RGB colors (in hexadecimal RGB notation) get darker or lighter by adjusting shade, key, lightness, or brightness. See the playground: colorizer.org
Option 1. Translate R, G, B values to darken shade
This one is simple, but easy to mess up. Here is subtracting 16 points off the (0,255) scale from each value:
myHex = 0x8c36a9;
darkerHex = myHex - 0x101010;
# 0x7c2699;
The hex will underflow if any of the R,G,B values are 0x0f or lower. Something like this would fix that.
myHex = 0x87f609;
darkenBy = 0x10;
floor = 0x0;
darkerHex = (max((myHex >> 16) - darkenBy, floor) << 16) + \
(max(((myHex & 0xff00) >> 8) - darkenBy, floor) << 8) + \
max(((myHex & 0xff) - darkenBy), floor);
# 0x77e600
# substitute `ceiling=0xff;` and `min((myHex ...) + lightenBy, ceiling)` for lightening
Option 2. Scale R, G, B values to increase black
In the CMYK model, key (black) is 1 - max of R, G, B values on (0,1) scale.
This one is simple enough that you can get good results without too much code. You're rescaling the distribution of R, G, B values by a single scaling factor.
Express the scaling factor as 2-digit hex (so 50% would be .5*0x100 or 0x80, 1/16th is 0x10 and 10% rounds down to 0x19 ).
# Assumes integer division ... looking at you python3 >:(
myHex = 0x8c36a9;
keyFactor = 0x10; # Lighten or darken by 6.25%
R = myHex >> 16; # 0x8c
G = (myHex & 0xff00) >> 8; # 0x36
B = myHex & 0xff; # 0xa9
darkerHex = ((R-R*keyFactor/0x100) << 16) + # Darker R
((G-G*keyFactor/0x100) << 8) + # Darker G
(B-B*keyFactor/0x100); # Darker B
# 0x84339f
# substitute `(X+keyFactor-X*keyFactor/0x100)` for lightening
# 0x9443af
Option 3. Reduce Lightness or Brightness at constant hue
In the HSL representation of RGB, lightness is the midpoint between min and max of R, G, B values. For HSV, brightness is the max of R, G, B values.

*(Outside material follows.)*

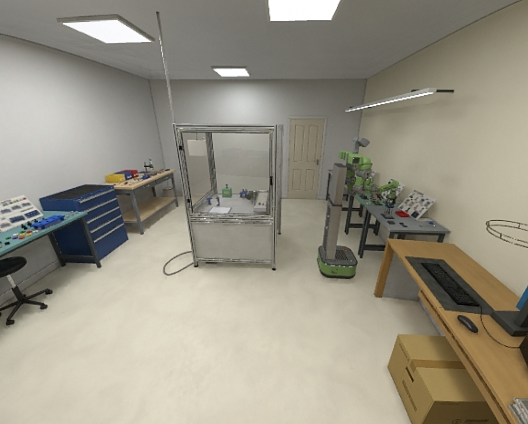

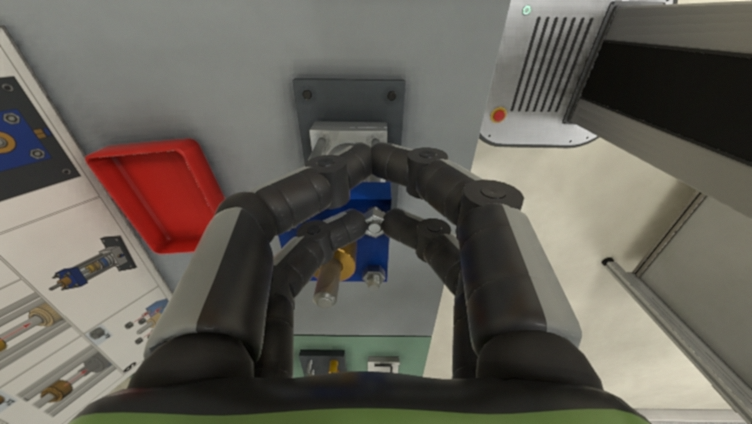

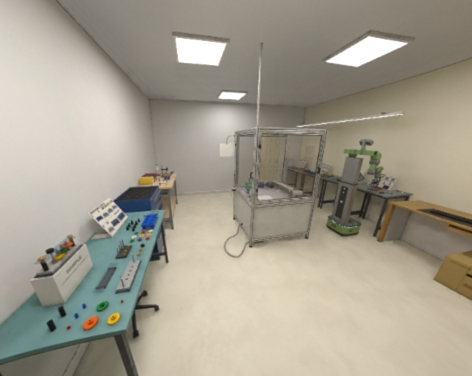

Consider using your language's built-in or external RGB/HEX to HSL/HSV converter. Then adjust your L/V values and convert back to RGB/HSL. You can do the conversion by hand, as in #1 & #2, but the implementation may not save you any time over an existing converter (see links for the maths).
You should consider darken the color in L*a*b* color space. Here's an example in JavaScript using chroma.js:
chroma.hex("#FCFC00").darker(10).hex() // "#dde000"
A hex colour such as #FCFCFC consists of three pairs representing RGB. The second part of each pair can be reduced to darken any colour without altering the colour considerably.
eg. to darken #FCFCFC, lower the values of C to give #F0F0F0
Reducing the first part of each pair by a small amount will also darken the colour, but you will start to affect the colour more (eg. turning a green to a blue).